As well as completing missions in reading, writing, maths etc, students are expected to complete projects or quests after school hours, such as a kindness quest or movie-making quest. So, while the word homework is not used within THS, there is most certainly the usual demands on students to be studying out of school. A typical daily homework timetable for a Grade 5 student, for example, would include a 20-plus minute reading mission, 30 minutes working on a mission, and 20 minutes on a quest.
Small class sizes
THS keeps class sizes small and has a lead teacher and co-teacher in each class; there’s an average student-teacher ratio of 1:8. This personalised teaching experience creates a scenario where the teachers and students know each other well, and as a parent you should expect your child’s weaknesses to be developed and their strengths to be maximised.
THS’s approach to education is winning the school plenty of awards. For example, an app to address Hong Kong’s refuse problem won Hong Kong’s Technovation Challenge Best Presenter Award; and its optical plastic ocean sensor invention received the Hong Kong Roots and Shoots Award. While some parents may judge a school on exam results, others will view these achievements as the best recommendation.
A new campus
The Grove’s new campus does get a big thumbs up for creativity. New facilities include a treehouse, a wet lab, an enormous library with a slide, and adaptable classrooms with moveable glass walls and furniture on wheels. As well as the latest developments, The Grove has a modern makerspace with sensors and Arduino kits for building robotics, 3D printers and laser cutters; a performing arts studios; rooftop play areas; and an outdoor playground. There are plans to add an indoor swimming pool for snorkelling and scuba diving lessons by 2020.
The Harbour Village
Following the school’s expansion to its two Ap Lei Chau sites, the Kennedy Town campus is now dedicated to the preparatory years of four and five-year-old students. Renamed as The Harbour Village, it reopened for the school year in August 2017 with new facilities including The Black Dolphin Cove sailboat; the Backyard play area equipped with a treehouse, rope ladder, balance beam and climbing wall; an interactive, augmented reality wall that’s loaded with more than 200 games; an indoor park complete with tricycles, scooters and balance bikes, and a road system with traffic lights.

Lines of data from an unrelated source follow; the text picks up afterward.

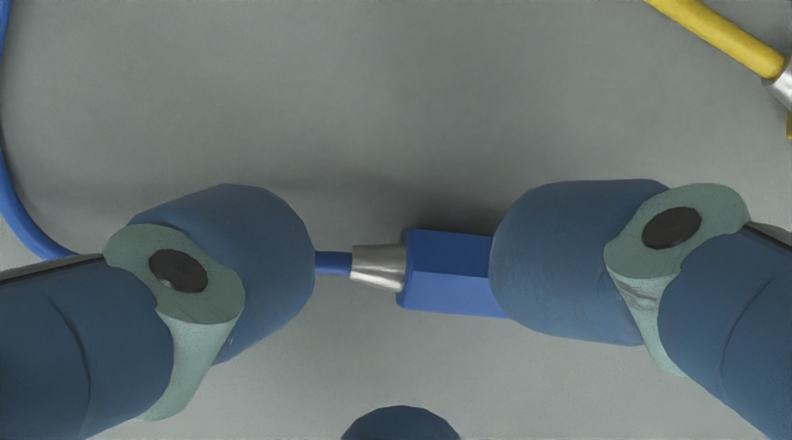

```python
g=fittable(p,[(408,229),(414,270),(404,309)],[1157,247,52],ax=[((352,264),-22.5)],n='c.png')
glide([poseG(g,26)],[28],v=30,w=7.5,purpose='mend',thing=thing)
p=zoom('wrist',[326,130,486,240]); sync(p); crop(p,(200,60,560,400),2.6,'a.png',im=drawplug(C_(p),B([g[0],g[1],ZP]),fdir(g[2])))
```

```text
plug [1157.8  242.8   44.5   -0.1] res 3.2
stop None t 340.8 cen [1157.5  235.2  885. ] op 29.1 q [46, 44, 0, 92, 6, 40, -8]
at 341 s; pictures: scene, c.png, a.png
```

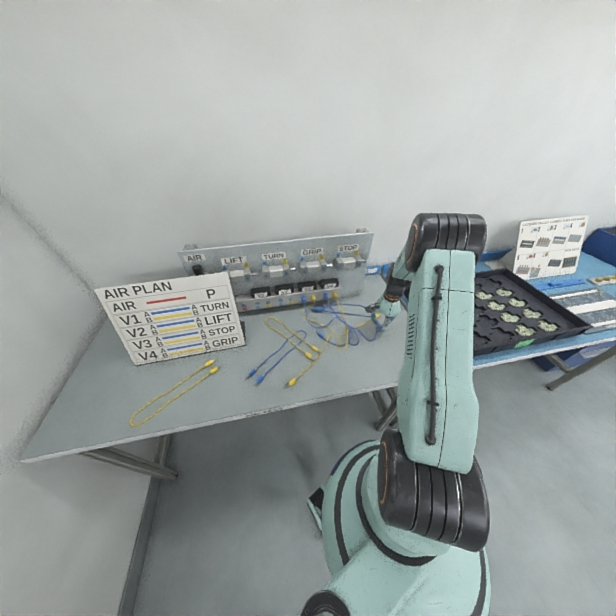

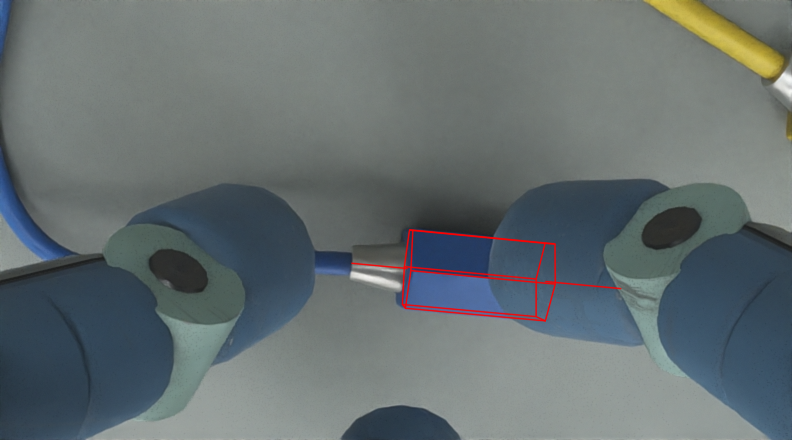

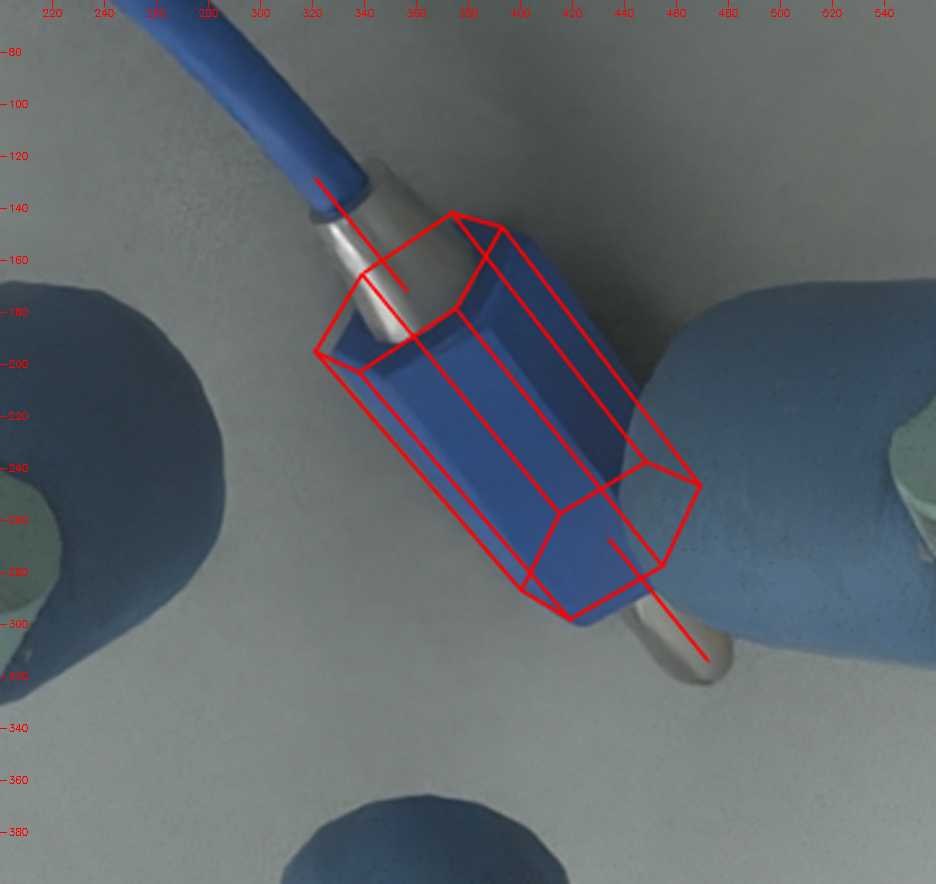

It’s an intimate school with only 73 places, small class sizes, and an educational programme called Harbour. There’s no rigid timetabling based on literacy, maths, science and social studies here; instead, lessons are taught in thematic units such as Everyday Heroes.
Admission and fees
As a relatively new school, there are still places available at The Grove. Rather than an entry exam – which the school says, “is designed to exclude children” – applicants must attend a trial day at the school. Admission is based on a “balance between genders, sibling priority and ‘first come first served’ from the existing waiting pool”.
Annual fees at THS are high in relation to other international schools in Hong Kong; primary fees start at HKD 181,000. Every family is required to purchase one family debenture of HKD 400,000; a debenture exempts one student from paying the Annual Capital Levy (ACL) of HKD 30,000 per student. THS also has an annual technology fee of HKD 4,000 per student.